Mike Pierides (Partner, Global Sourcing and Technology Transactions, Pillsbury) discussed the key issues to consider when drafting a global services agreement, including the service description and service levels, charges, liability, tax considerations and governing law and jurisdiction provisions.

Services may comprise of: global services, common services, and local services, and be described in a schedule to the MSA. Service levels are often set out at the MSA level in order to provide single performance accountability across the supplier’s enterprise and customers often prefer an aggregated ‘amount at risk’ that reflects all global charges. It is worth considering, however, whether to fragment the service levels (at a local level) since the law of averages tends to punish the customer if, for example, the service is provided in accordance with the service levels in all but one country, but that country performs extremely poorly. Moreover, if the customer global entity is in an industry in which local regulators require certain performance metrics then the LSA may need to override or supplement the MSA specified service levels.

Guarantees are an often overlooked issue. In a global services agreement, the overarching parent company may agree to a guarantee which will cover the whole agreement. However, if any of the underlying local agreements are amended this could make the guarantee unenforceable. To mitigate the risk of this it is important that whenever a new country or service is added to the agreement, the guarantee is refreshed to reflect this new obligation.

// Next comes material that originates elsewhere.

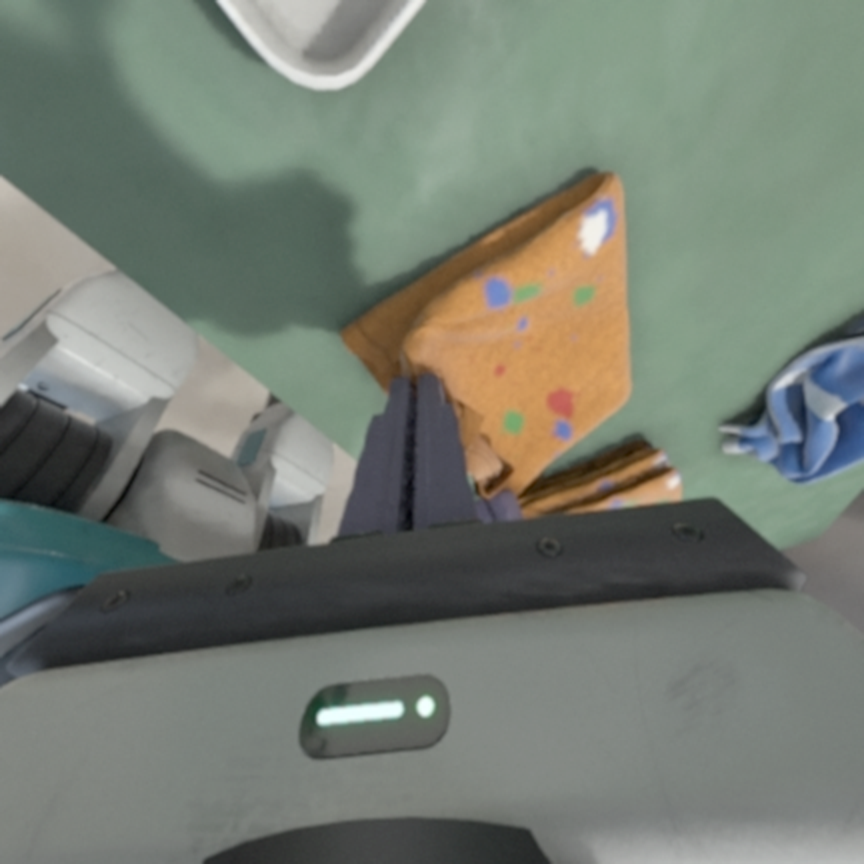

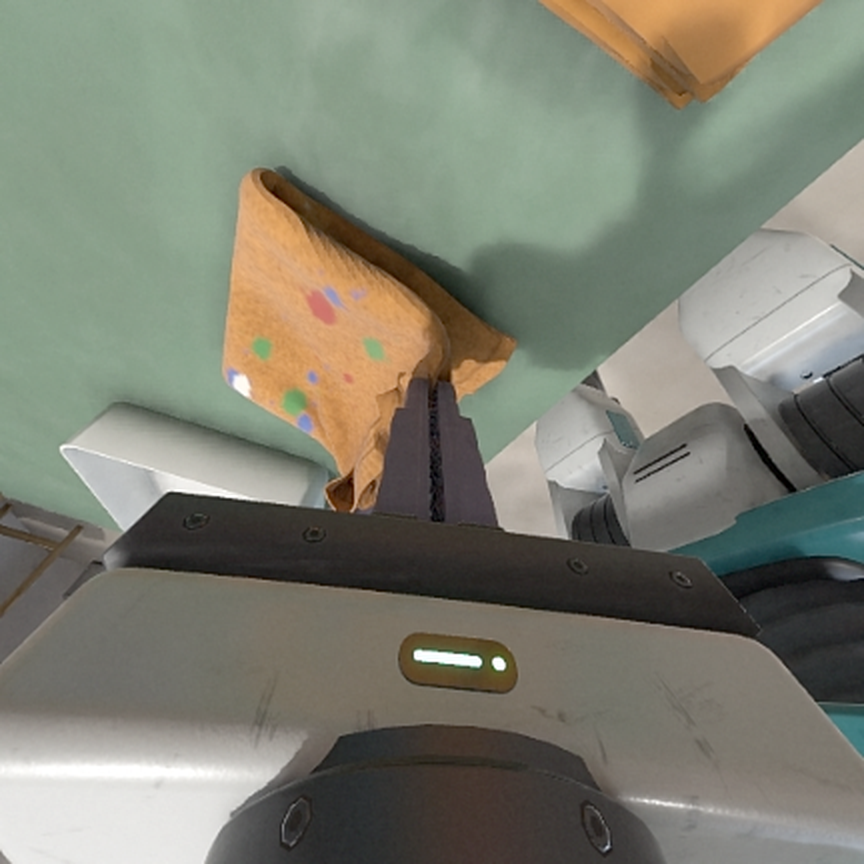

The parties may also include an indemnity in case the guarantee falls away for any other reason.

Global liability caps are often used in these agreements. This may not be appropriate if the scope of the deal (in terms of which countries and services it will encompass) is not yet clear. Moreover, in a federated group structure a global cap could be unpopular, as an event in one country could deplete the liability pot for the rest of the territories. To deal with this, the parties may wish to include a liability cap replenishment clause. Parties may also consider cross-liability and cross-termination rights which allow the customer to terminate the whole agreement if a local agreement is poorly performed.

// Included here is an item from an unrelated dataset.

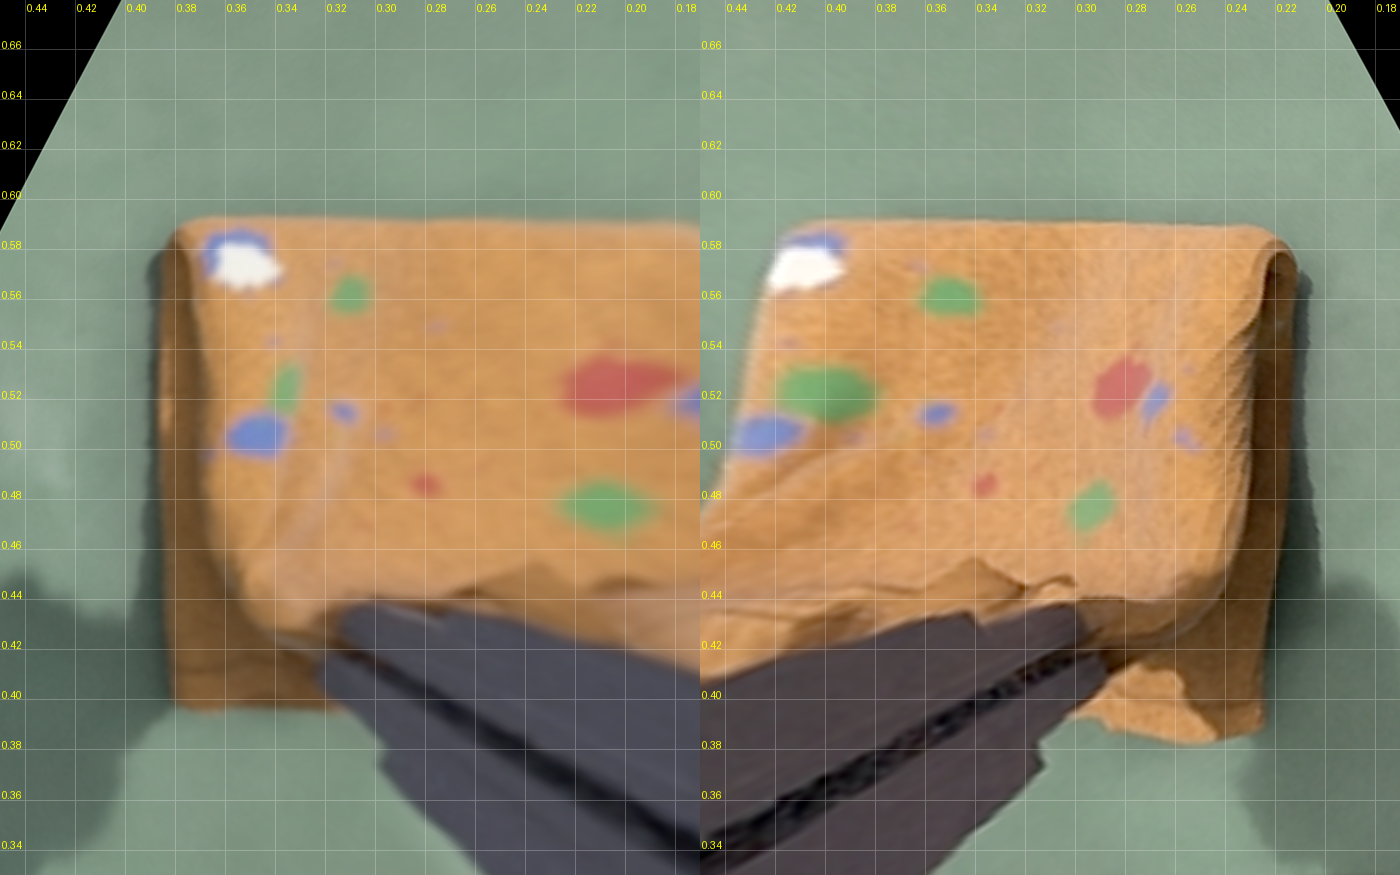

Tax considerations should be addressed upfront in order to ensure that the agreement is as tax efficient as possible and does not saddle the parties with unnecessary tax liabilities.

Finally, in the context of governing law and jurisdiction, it is important to seek local legal advice when drafting local agreements to ensure that any areas of mandatory law are covered.

Caron Gosling (Counsel, Employment, Pillsbury) discussed whether companies which decide to relocate their services in the wake of Brexit would be subject to the automatic employee transfer regimes under the Acquired Rights Directive 2001/23/EC (ARD) and TUPE.

Where companies transfer services from the UK to Europe the Acquired Rights Directive 2001/23/EC applies. This means that the employees are automatically transferred with the services, the terms and conditions of employment they had previously continue and they have enhanced employee protections. It remains unclear whether ARD and TUPE will continue to apply in the UK following Brexit and so it is advisable to make contractual provisions for the transfer of employees and the apportionment of employment liabilities to cover the possibility of a future with no TUPE. Where services are being transferred outside the EU, local advice should be obtained.


This event highlighted the importance of:

1.      selecting the right contract structure, which is tailored to the customer, supplier and the scope of the specific deal;

2.      drafting the contract meticulously to ensure the services are clearly defined leaving no service gaps, service level regimes are effective, contracts are structured in a tax efficient manner and that local law advice is obtained where appropriate; and

3.      getting appropriate employment law advice if intending on transferring services abroad to ensure compliance with ARD, TUPE and any non-EU employment legislation.

Dan Coen is an Associate, Global Sourcing and Technology Transactions, Pillsbury.